L’administration de Barack Obama risque alors de céder à la même tentation que les administrations précédentes en s’enlisant dans une rhétorique contre-pro­ductive qui ne fait qu’excuser le manque de coopération par Téhéran.

L’Iran est paralysé par trente ans de rhétorique anti-américaine et ne sait com­ment répondre à l’offre Barack Obama. Le régime islamique était beaucoup plus confortable avec la politique agressive des administrations américaines précédentes qui ne le mettaient pas au défi de penser à une politique pacifique dans ses relations avec Washington. La non-réponse de l’Ayatollah Ali Khamenei à la main tendue de Barack Obama afin d’ouvrir un nouveau chapitre dans les relations bilatérales, s’inscrit dans cet état de paralysie hésitante qui a mis l’Iran face à la majorité des pays du monde.

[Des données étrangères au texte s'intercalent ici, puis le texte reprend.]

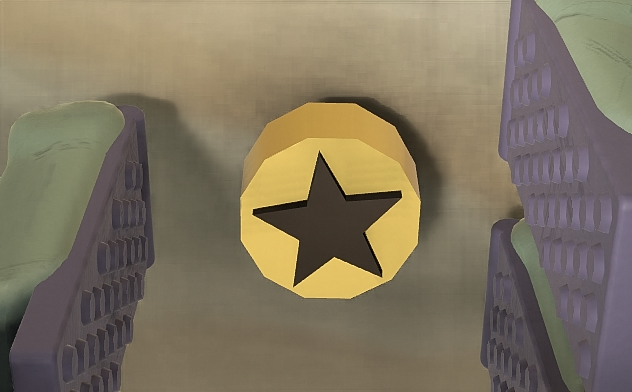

Le message de Barack Obama à l’occasion du Nouvel An iranien a provoqué une réplique rapide du leader iranien. Face aux mesures de confiance vaguement prononcées dans le message présidentiel, le leader iranien a présenté un bilan de l’hostilité des administrations républicaines et démocrates à l’endroit de l’Iran de­puis 30 ans. Il a surtout insisté sur la politique américaine qui, « selon les renseigne­ments sûrs », continue de fomenter des troubles par l’entremise des mouvements séparatistes et terroristes dans les régions frontalières de l’Iran avec le Pakistan. Le blocage des milliards de dollars des avoirs iraniens, le feu vert à Saddam Hussein pour envahir l’Iran et l’appui total au régime baasiste au cours de la guerre qui a causé le martyr d’environ 300 milles de nos jeunes, la destruction de l’Airbus ira­nien transportant 300 passagers sont parmi d’autres actions hostiles du gouverne­ment américain à l’encontre du peuple iranien qui ne peut pas les oublier.

Rappelant les 30 ans de sanctions, l’appui de Washington aux terroristes et cri­minels qui ont assassiné plusieurs personnes en Iran, l’aventurisme dans la région, le support inconditionnel aux criminels sionistes et la menace continue contre l’Iran, l’Ayatollah Khamenehei se demande comment le peuple iranien pourrait oublier l’hostilité américaine ? Il a même mentionné la volonté de certains responsables américains de commettre un génocide contre toute la nation iranienne. À propos de Barack Obama et de son administration, le leader ajoute : « Ils disent nous avoir tendu la main et nous disons si l’Amérique a caché une main de fer sous un gant de velour, leur action n’a pas de sens ; elle est sans valeur ».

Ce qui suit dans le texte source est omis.